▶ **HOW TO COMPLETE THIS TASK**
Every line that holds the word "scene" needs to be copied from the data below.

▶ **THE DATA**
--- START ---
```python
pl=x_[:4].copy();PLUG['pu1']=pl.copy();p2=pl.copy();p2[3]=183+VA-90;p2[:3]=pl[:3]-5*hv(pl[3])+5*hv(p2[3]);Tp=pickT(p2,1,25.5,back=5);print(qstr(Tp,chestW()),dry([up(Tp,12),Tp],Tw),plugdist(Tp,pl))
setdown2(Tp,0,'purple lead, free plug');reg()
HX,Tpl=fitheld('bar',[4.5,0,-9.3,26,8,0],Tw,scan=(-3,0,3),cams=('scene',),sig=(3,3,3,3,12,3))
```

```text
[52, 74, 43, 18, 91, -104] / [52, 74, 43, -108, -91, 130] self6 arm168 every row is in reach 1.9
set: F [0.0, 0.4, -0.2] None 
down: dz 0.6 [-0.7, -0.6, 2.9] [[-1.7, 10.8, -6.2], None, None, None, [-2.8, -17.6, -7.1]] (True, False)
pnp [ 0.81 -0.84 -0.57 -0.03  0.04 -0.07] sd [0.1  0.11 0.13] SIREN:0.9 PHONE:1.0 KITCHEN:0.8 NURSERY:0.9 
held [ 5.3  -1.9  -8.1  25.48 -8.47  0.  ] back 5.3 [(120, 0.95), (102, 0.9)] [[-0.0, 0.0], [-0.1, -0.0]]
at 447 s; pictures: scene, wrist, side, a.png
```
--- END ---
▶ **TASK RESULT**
HX,Tpl=fitheld('bar',[4.5,0,-9.3,26,8,0],Tw,scan=(-3,0,3),cams=('scene',),sig=(3,3,3,3,12,3))
at 447 s; pictures: scene, wrist, side, a.png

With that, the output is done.